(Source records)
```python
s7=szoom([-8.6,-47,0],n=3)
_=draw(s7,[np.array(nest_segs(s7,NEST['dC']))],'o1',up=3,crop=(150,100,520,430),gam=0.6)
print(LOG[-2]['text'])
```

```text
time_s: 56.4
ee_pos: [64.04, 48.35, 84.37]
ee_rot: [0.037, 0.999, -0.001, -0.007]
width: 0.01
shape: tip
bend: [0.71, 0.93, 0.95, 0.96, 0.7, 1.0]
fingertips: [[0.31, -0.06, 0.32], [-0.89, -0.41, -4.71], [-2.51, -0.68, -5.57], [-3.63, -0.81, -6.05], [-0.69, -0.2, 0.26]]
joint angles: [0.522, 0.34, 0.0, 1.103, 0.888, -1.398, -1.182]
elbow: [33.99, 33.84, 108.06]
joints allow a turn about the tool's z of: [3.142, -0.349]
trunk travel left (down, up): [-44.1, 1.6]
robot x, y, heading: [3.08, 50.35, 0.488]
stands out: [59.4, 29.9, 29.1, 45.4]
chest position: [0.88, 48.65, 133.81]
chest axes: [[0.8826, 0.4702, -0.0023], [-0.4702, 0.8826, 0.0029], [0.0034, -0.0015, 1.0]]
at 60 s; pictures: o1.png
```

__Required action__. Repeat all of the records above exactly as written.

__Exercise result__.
```python
s7=szoom([-8.6,-47,0],n=3)
_=draw(s7,[np.array(nest_segs(s7,NEST['dC']))],'o1',up=3,crop=(150,100,520,430),gam=0.6)
print(LOG[-2]['text'])
```

```text
time_s: 56.4
ee_pos: [64.04, 48.35, 84.37]
ee_rot: [0.037, 0.999, -0.001, -0.007]
width: 0.01
shape: tip
bend: [0.71, 0.93, 0.95, 0.96, 0.7, 1.0]
fingertips: [[0.31, -0.06, 0.32], [-0.89, -0.41, -4.71], [-2.51, -0.68, -5.57], [-3.63, -0.81, -6.05], [-0.69, -0.2, 0.26]]
joint angles: [0.522, 0.34, 0.0, 1.103, 0.888, -1.398, -1.182]
elbow: [33.99, 33.84, 108.06]
joints allow a turn about the tool's z of: [3.142, -0.349]
trunk travel left (down, up): [-44.1, 1.6]
robot x, y, heading: [3.08, 50.35, 0.488]
stands out: [59.4, 29.9, 29.1, 45.4]
chest position: [0.88, 48.65, 133.81]
chest axes: [[0.8826, 0.4702, -0.0023], [-0.4702, 0.8826, 0.0029], [0.0034, -0.0015, 1.0]]
at 60 s; pictures: o1.png
```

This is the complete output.